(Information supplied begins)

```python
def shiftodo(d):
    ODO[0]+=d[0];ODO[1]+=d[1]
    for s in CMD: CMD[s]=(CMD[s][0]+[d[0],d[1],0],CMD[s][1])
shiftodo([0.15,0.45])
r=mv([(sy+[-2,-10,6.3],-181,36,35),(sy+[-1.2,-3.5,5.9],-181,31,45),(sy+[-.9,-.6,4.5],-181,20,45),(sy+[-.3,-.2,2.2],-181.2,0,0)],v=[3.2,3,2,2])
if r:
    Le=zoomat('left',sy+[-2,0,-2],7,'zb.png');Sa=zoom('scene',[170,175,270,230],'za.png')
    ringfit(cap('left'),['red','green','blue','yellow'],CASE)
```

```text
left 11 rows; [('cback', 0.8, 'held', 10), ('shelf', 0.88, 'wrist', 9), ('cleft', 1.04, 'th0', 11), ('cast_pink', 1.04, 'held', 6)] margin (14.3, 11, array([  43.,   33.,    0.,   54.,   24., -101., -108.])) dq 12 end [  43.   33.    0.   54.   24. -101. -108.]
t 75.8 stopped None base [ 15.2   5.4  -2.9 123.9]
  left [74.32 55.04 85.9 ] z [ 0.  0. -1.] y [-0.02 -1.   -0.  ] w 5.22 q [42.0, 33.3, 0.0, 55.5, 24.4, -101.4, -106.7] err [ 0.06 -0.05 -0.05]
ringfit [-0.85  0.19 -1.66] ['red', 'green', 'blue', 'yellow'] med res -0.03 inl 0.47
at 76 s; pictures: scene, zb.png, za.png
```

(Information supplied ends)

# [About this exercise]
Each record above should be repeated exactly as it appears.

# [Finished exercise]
```python
def shiftodo(d):
    ODO[0]+=d[0];ODO[1]+=d[1]
    for s in CMD: CMD[s]=(CMD[s][0]+[d[0],d[1],0],CMD[s][1])
shiftodo([0.15,0.45])
r=mv([(sy+[-2,-10,6.3],-181,36,35),(sy+[-1.2,-3.5,5.9],-181,31,45),(sy+[-.9,-.6,4.5],-181,20,45),(sy+[-.3,-.2,2.2],-181.2,0,0)],v=[3.2,3,2,2])
if r:
    Le=zoomat('left',sy+[-2,0,-2],7,'zb.png');Sa=zoom('scene',[170,175,270,230],'za.png')
    ringfit(cap('left'),['red','green','blue','yellow'],CASE)
```

```text
left 11 rows; [('cback', 0.8, 'held', 10), ('shelf', 0.88, 'wrist', 9), ('cleft', 1.04, 'th0', 11), ('cast_pink', 1.04, 'held', 6)] margin (14.3, 11, array([  43.,   33.,    0.,   54.,   24., -101., -108.])) dq 12 end [  43.   33.    0.   54.   24. -101. -108.]
t 75.8 stopped None base [ 15.2   5.4  -2.9 123.9]
  left [74.32 55.04 85.9 ] z [ 0.  0. -1.] y [-0.02 -1.   -0.  ] w 5.22 q [42.0, 33.3, 0.0, 55.5, 24.4, -101.4, -106.7] err [ 0.06 -0.05 -0.05]
ringfit [-0.85  0.19 -1.66] ['red', 'green', 'blue', 'yellow'] med res -0.03 inl 0.47
at 76 s; pictures: scene, zb.png, za.png
```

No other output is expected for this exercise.